Цырлину же этот журнал зачем-то понадобился. Как и журнал учета рабочего времени, которого тоже на отделении сроду не водилось.
Правда, в условиях тотальной нехватки денег в педантичности Цырлина были и положительные моменты: теперь на отделении не расходовалось ни метра пленки, ни грана медикаментов сверх положенного. Колдунов боялся, что такой голодный паек отрицательно скажется на качестве лечения, но нет – после бесед с Цырлиным больные сразу находили средства на необходимые лекарства.
«Может быть, он действительно лучший заведующий, чем я, – думал Колдунов, – может быть, я не создан для административной работы?»
У него вообще началось тоскливое время. Вера вдруг взяла да и ушла из больницы, заявив: «Зачем же мы будем тут тонуть все втроем, когда можем выплыть поодиночке? Я хочу стать домохозяйкой, Ян только свистнет, ему сразу же место в академии дадут, ну а Светка… Да Господи, неужели молодому перспективному хирургу места себе не найти? Цырлин-то по-любому нам жизни не даст». Никакие колдуновские уговоры не помогли.
Сам он всегда считал, что любит Веру скорее как человека, чем как женщину, что секс – не главное в их отношениях, а просто раз уж они любовники, то им полагается заниматься любовью. Он наивно думал, что больше всего ценит Веру за ласковые руки и вкусные пирожки, а грешить ему гораздо приятнее будет с молодой упругой девочкой.
Но в один из одиноких вечеров он, затащив к себе такую молодую упругую девочку, долго тискал ее, но в результате ничего не почувствовал и ничего не смог.
С Верой же все получалось само собой…
Колдунов очень тосковал по ней, но делать было нечего. Раньше он даже завидовал Вере, у которой дома под боком всегда был муж, а на работе – любовник, и считал, что она довольна таким комплектом. И только после разрыва он понял, что все это время Вера была вынуждена скрывать их связь и жила в постоянном страхе, что о ней узнает муж…

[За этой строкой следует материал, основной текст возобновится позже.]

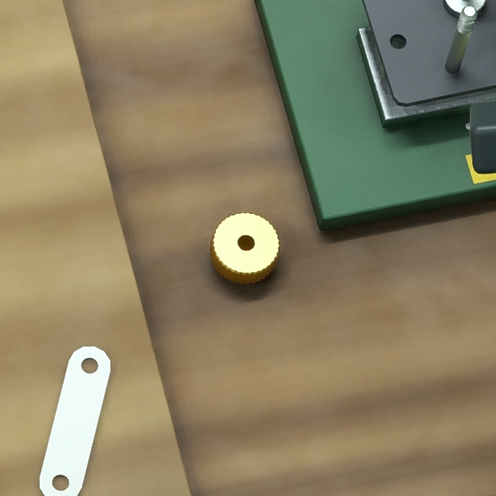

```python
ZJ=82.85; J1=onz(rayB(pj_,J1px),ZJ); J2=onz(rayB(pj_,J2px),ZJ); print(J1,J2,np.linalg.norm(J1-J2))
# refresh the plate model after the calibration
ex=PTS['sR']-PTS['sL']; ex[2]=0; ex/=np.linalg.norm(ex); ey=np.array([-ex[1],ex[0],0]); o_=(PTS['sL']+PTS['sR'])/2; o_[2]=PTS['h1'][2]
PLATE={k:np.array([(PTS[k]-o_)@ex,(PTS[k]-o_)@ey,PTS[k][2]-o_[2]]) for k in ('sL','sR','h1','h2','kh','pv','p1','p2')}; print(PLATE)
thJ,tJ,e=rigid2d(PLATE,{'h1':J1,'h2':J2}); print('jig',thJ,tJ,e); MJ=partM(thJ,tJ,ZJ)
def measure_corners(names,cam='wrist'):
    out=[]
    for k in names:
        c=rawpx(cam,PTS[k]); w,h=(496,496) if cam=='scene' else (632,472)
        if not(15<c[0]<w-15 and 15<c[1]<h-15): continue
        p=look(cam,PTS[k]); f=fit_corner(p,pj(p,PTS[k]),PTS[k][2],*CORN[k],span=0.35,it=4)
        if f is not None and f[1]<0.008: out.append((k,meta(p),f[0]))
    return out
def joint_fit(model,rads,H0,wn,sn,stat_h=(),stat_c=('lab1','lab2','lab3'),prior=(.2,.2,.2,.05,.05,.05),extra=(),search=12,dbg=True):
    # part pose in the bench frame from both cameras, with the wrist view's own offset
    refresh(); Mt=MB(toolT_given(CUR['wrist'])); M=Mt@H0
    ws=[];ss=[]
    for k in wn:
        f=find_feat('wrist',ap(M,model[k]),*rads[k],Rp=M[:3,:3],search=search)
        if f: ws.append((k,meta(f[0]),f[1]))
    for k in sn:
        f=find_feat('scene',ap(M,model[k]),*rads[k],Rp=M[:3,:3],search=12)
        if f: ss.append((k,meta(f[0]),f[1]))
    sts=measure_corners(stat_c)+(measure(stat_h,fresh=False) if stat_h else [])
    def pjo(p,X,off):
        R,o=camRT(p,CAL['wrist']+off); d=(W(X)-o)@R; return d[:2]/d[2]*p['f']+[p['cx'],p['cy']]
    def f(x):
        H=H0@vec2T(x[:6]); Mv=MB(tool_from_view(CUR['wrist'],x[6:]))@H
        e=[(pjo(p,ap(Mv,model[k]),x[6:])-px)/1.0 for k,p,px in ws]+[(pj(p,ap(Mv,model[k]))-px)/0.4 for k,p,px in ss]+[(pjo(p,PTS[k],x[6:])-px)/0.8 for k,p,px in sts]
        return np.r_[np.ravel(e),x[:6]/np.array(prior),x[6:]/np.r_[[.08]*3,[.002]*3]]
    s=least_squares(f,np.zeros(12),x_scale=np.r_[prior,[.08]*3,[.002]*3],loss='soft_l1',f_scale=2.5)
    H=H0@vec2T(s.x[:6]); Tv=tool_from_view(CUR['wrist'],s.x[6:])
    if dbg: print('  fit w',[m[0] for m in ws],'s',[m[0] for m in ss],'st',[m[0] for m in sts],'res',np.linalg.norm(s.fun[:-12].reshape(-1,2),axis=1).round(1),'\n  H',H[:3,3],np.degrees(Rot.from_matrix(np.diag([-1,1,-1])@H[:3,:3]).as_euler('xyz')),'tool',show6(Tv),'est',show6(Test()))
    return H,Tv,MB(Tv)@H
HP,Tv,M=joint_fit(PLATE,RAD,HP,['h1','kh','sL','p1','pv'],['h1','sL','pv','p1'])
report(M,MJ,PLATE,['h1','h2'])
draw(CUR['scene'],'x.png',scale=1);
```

Почему-то в голову стали лезть мысли о самоубийстве. Не то чтобы он хотел проститься с жизнью по-настоящему, но периодически, просыпаясь ночью, он представлял себе, как идет в ванную, вывинчивает лезвие из бритвенного станка… Для того чтобы обнажить и перерезать бедренную артерию, ему, хирургу, хватит полутора минут. Нужно только открыть входную дверь, чтобы его труп не гнил в запертой квартире слишком долго…
Понимая, что эти мысли могут быть признаком начинающегося безумия, Ян гнал их от себя, но безуспешно. Он снова и снова просыпался по ночам, вставал, пил чай, курил, смотрел в окно, а в голове крутилось, крутилось, крутилось… В конце концов он чертыхался, обзывал себя истеричкой и хватался за какую-нибудь необременительную книгу в надежде уснуть. Снотворное он не пил, опасаясь, что, оглушенный таблетками, не сможет нормально оперировать.

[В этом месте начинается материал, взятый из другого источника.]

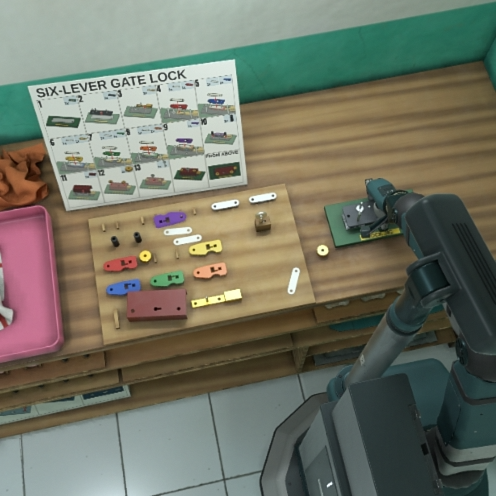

За это время Ян несколько раз звонил Вере, говорил, как ему плохо без нее, умолял о встрече, но Вера категорически отказывалась. Он думал: так она расплачивается с ним за те времена, когда он был женат и проповедовал такие прогрессивные идеи, как «брак убивает любовь» и «чем меньше люди зависят друг от друга, тем крепче их чувства».
Наверное, он получил сполна за свое тогдашнее поведение, хотя… как знать… На каких весах можно это измерить?
Ян был близок к нервному срыву, и Цырлин, не подозревая об этом, ходил по лезвию ножа. Когда он ругал Яна за небрежное оформление историй болезни, тот готов был вместо извинений заехать ему кулаком в нос.
Так жить было нельзя. Необходимо было что-то изменить, иначе, Колдунов понимал, он сойдет с ума по-настоящему.